Wednesday, November 21, 2007

mean mama

i was mean to my girls this morning.
and the show went down for all to see at the woodstock library.
it made me sick and feel like a low-life, but i was so angry and hormonal and freaky.
i couldn't stop, despite the audible pleading with the One who can clear these things up: "God, please help me be good to them. I need your help right now. Right now.

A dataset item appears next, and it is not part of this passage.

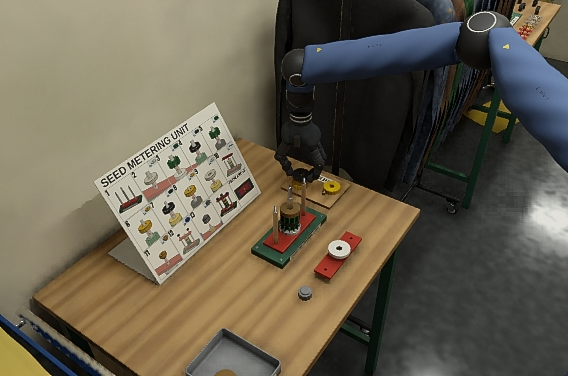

Hurry up or it's gonna get bad."
it doesn't happen very often, thank God, because i am married to an amazing man who is a full partner with me in loving our girls. i would be a tragic single mom.
but today i was the twin one of those women you see at grocery stores or banks or other bad mom spots, where bad moms hang out and yell at their kids. bad moms who are exhausted but have to buy something to feed the noise. bad moms whose gut and thighs are bigger than their husband's and who can't do anything but have fried, split-ends and brown-coffee teeth. those people you shake your head at and want to deprive of the very air they are stealing from all of the good people in the room, like yourself.
even the librarian lowered her voice and asked me if i needed help with anything, and i could tell she meant "help" in more than a "can i help you find barney's best pals go to the bouncy castle?" kind of a way.
she packed my back pack for me upon checking out mozea's books and wished me well before she sent me out the door.
then things really got nuts.
i couldn't find the key to the van. ruah was screaming and pulling my hair. mozie was screaming and pulling ruah's hair. both of them were falling out of my arms and mozea's baby doll stroller was about to get thrown across the street and into the library parking lot if it didn't cooperate and stop falling out of my pinkie finger grasp.
we were a tumult. a writhing psycho circus with a giant bad mom clown fueling the craziness for the entire show, curtains and all.
i broke into our van and put the girls in their seats and then proceeded to bawl while i yelled at mozea that i was crying because i couldn't find the keys and what were we going to do now?! we have no other key! this is a volkswagen--you get your spare key from a shop in europe for $100 dollars! one-hundred-dollars!
while i went on with my bawling soliloquy, i got on all fours and started climbing under the van, looking under the tires, desperately hoping that God would show up and do something for this insane woman who didn't deserve anything but to be put in a very long time-out.
and then it came.
"mama, the keys in da napkim."
"mama, the napkim. the napkim."
mozea's little voice tried to bellow over my tragic hormonal state.
i felt a nudge to be quiet and listen, and so i listened to the only thing i could hear--mozea.
she had put the key in the wipes container and shut the lid to make a shaker, and then threw it to the outer reaches of the van's interior.
she was telling me she put the keys in with the napkins, and
there is no way i would have ever found it.
never.
we would have gotten second jobs to pay for the new key before that van would've moved from woodstock library.
i climbed up next to mozea, hugged her, sobbing, and asked her to forgive me.
i loved her, i loved her, i loved her.
"ok. it's ok. mama? upset?"
i just sobbed and mozea and ruah laughed and laughed, thinking it was just a funny face i was making to end the show, to draw the curtain on the circus from hell that had been our morning.
when i got into the driver's seat and put the key in the ignition i asked mozie to pray for me, because, as she could see, mama was having a very hard day.
"yeah. ok....pray God for mama...for van key...not upset. van key in da napkim."
what grace.
who deserves this immediate forgiveness and re-admittance into the good mom seats?
who deserves this from their child? their baby?
not me.

Wednesday, November 7, 2007

mozea in the morning

mozie woke up yesterday morning reading her bi-mart coupon book in bed at full voice.
michael was reading it to her before she went to bed: "99 cents, cascade liquid detergent. buy one get one free glade plug-ins. mr. coffee coffee filters, 3.99...."
i just laid in bed at the ripe ol' hour of 7:30 am and waited for her to read herself back to sleep.
around 7:40, she started 'crowing' at me: "mama! mama! cah cah! cah cah!"
her ears are all stinky in the morning. i love it. it's this little mozie stink cradled right between her fat cheeks and her ear lobe. it's the nights' drool, i'm sure. i tell her she has stinky ears and she says "i have stinky ears, mama!" in this awesome two-year old tiny voice.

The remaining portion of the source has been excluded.